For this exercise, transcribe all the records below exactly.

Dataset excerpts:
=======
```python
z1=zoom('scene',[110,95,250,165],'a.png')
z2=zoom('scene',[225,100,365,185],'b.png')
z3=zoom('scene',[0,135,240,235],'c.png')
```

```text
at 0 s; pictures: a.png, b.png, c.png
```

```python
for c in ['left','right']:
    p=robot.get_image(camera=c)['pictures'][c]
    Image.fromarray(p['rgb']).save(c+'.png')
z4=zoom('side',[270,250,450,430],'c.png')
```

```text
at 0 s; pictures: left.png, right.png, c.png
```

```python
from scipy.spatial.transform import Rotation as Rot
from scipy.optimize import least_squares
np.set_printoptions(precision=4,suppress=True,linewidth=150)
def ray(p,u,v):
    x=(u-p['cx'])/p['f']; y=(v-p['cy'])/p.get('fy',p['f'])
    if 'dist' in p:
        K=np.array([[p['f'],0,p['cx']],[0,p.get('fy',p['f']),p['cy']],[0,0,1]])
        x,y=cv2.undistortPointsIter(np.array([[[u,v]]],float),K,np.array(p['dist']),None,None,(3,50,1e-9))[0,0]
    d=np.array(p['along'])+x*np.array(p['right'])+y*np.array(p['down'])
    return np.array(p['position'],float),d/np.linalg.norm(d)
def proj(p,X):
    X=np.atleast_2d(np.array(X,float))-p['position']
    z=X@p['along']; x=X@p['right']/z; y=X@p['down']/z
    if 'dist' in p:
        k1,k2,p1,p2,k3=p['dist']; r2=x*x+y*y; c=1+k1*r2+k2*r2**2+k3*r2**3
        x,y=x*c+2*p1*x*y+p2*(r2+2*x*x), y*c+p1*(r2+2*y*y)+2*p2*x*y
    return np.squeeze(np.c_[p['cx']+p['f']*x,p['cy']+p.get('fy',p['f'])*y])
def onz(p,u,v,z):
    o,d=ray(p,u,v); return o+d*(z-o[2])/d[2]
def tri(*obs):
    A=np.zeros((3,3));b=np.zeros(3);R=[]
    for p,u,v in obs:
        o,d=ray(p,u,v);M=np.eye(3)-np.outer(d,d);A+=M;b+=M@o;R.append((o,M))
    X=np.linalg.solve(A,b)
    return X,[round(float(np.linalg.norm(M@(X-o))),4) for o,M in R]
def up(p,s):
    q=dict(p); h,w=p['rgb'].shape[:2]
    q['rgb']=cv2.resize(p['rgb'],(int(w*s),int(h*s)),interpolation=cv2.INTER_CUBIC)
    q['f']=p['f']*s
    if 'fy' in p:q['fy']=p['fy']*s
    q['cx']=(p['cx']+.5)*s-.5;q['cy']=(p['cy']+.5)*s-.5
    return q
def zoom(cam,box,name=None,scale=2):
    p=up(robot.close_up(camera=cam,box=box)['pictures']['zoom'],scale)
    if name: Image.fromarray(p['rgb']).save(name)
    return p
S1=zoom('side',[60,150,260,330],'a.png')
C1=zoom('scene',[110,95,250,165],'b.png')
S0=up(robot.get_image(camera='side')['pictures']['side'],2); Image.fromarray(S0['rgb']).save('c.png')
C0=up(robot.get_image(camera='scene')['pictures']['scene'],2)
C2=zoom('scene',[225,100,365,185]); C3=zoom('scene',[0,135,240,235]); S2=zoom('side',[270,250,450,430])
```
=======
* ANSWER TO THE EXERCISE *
```python
z1=zoom('scene',[110,95,250,165],'a.png')
z2=zoom('scene',[225,100,365,185],'b.png')
z3=zoom('scene',[0,135,240,235],'c.png')
```

```text
at 0 s; pictures: a.png, b.png, c.png
```

```python
for c in ['left','right']:
    p=robot.get_image(camera=c)['pictures'][c]
    Image.fromarray(p['rgb']).save(c+'.png')
z4=zoom('side',[270,250,450,430],'c.png')
```

```text
at 0 s; pictures: left.png, right.png, c.png
```

```python
from scipy.spatial.transform import Rotation as Rot
from scipy.optimize import least_squares
np.set_printoptions(precision=4,suppress=True,linewidth=150)
def ray(p,u,v):
    x=(u-p['cx'])/p['f']; y=(v-p['cy'])/p.get('fy',p['f'])
    if 'dist' in p:
        K=np.array([[p['f'],0,p['cx']],[0,p.get('fy',p['f']),p['cy']],[0,0,1]])
        x,y=cv2.undistortPointsIter(np.array([[[u,v]]],float),K,np.array(p['dist']),None,None,(3,50,1e-9))[0,0]
    d=np.array(p['along'])+x*np.array(p['right'])+y*np.array(p['down'])
    return np.array(p['position'],float),d/np.linalg.norm(d)
def proj(p,X):
    X=np.atleast_2d(np.array(X,float))-p['position']
    z=X@p['along']; x=X@p['right']/z; y=X@p['down']/z
    if 'dist' in p:
        k1,k2,p1,p2,k3=p['dist']; r2=x*x+y*y; c=1+k1*r2+k2*r2**2+k3*r2**3
        x,y=x*c+2*p1*x*y+p2*(r2+2*x*x), y*c+p1*(r2+2*y*y)+2*p2*x*y
    return np.squeeze(np.c_[p['cx']+p['f']*x,p['cy']+p.get('fy',p['f'])*y])
def onz(p,u,v,z):
    o,d=ray(p,u,v); return o+d*(z-o[2])/d[2]
def tri(*obs):
    A=np.zeros((3,3));b=np.zeros(3);R=[]
    for p,u,v in obs:
        o,d=ray(p,u,v);M=np.eye(3)-np.outer(d,d);A+=M;b+=M@o;R.append((o,M))
    X=np.linalg.solve(A,b)
    return X,[round(float(np.linalg.norm(M@(X-o))),4) for o,M in R]
def up(p,s):
    q=dict(p); h,w=p['rgb'].shape[:2]
    q['rgb']=cv2.resize(p['rgb'],(int(w*s),int(h*s)),interpolation=cv2.INTER_CUBIC)
    q['f']=p['f']*s
    if 'fy' in p:q['fy']=p['fy']*s
    q['cx']=(p['cx']+.5)*s-.5;q['cy']=(p['cy']+.5)*s-.5
    return q
def zoom(cam,box,name=None,scale=2):
    p=up(robot.close_up(camera=cam,box=box)['pictures']['zoom'],scale)
    if name: Image.fromarray(p['rgb']).save(name)
    return p
S1=zoom('side',[60,150,260,330],'a.png')
C1=zoom('scene',[110,95,250,165],'b.png')
S0=up(robot.get_image(camera='side')['pictures']['side'],2); Image.fromarray(S0['rgb']).save('c.png')
C0=up(robot.get_image(camera='scene')['pictures']['scene'],2)
C2=zoom('scene',[225,100,365,185]); C3=zoom('scene',[0,135,240,235]); S2=zoom('side',[270,250,450,430])
```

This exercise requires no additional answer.